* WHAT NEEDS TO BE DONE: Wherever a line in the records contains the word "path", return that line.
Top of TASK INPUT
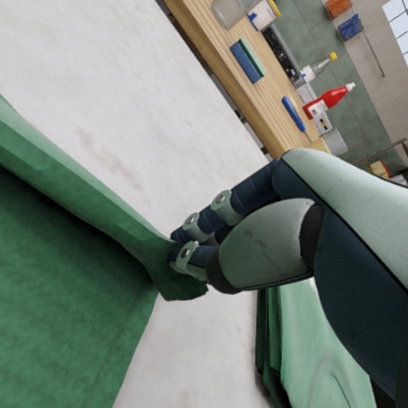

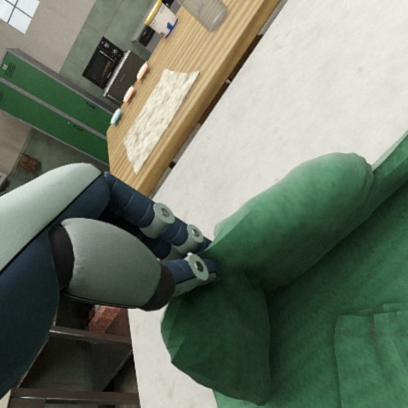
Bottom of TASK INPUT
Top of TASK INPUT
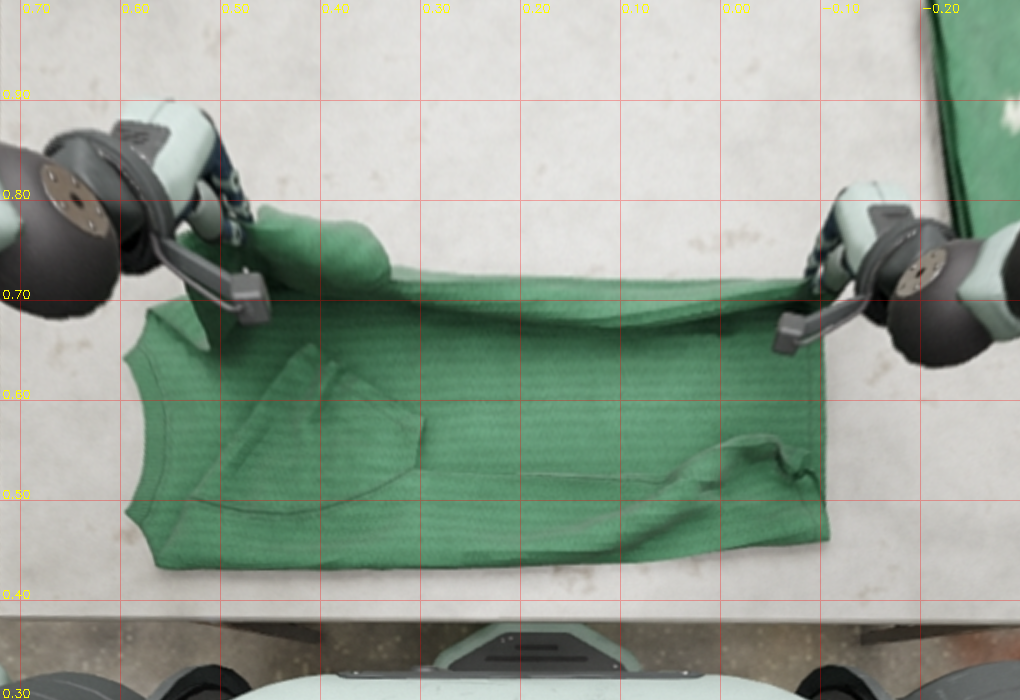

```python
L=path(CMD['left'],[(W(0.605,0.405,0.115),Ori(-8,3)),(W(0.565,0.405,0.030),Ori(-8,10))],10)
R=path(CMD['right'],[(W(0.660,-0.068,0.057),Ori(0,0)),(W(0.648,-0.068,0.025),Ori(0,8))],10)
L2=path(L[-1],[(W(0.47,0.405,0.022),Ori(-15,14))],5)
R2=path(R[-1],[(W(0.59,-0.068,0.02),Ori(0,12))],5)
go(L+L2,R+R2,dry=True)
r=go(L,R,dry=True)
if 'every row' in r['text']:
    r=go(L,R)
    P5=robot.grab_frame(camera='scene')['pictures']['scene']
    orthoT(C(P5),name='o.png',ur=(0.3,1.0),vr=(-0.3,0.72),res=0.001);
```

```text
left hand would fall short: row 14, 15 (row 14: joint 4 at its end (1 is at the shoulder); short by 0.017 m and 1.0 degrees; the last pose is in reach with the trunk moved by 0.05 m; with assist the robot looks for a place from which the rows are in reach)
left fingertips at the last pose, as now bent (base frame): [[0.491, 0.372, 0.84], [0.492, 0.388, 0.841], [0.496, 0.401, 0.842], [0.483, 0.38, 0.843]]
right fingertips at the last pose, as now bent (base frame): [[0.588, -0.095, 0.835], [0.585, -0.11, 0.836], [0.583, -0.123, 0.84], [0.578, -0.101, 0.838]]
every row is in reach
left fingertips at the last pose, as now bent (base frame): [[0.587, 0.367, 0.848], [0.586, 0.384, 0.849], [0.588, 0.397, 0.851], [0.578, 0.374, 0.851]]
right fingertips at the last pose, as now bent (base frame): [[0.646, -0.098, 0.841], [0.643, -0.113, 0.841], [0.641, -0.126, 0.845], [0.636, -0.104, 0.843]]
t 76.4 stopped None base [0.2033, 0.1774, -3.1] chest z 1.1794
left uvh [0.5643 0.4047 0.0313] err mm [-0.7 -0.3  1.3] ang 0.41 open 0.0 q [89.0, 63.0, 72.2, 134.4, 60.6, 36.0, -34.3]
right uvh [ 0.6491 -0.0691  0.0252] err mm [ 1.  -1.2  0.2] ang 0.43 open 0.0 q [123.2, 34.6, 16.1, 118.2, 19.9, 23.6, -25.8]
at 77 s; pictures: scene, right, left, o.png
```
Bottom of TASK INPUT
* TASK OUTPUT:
L=path(CMD['left'],[(W(0.605,0.405,0.115),Ori(-8,3)),(W(0.565,0.405,0.030),Ori(-8,10))],10)
R=path(CMD['right'],[(W(0.660,-0.068,0.057),Ori(0,0)),(W(0.648,-0.068,0.025),Ori(0,8))],10)
L2=path(L[-1],[(W(0.47,0.405,0.022),Ori(-15,14))],5)
R2=path(R[-1],[(W(0.59,-0.068,0.02),Ori(0,12))],5)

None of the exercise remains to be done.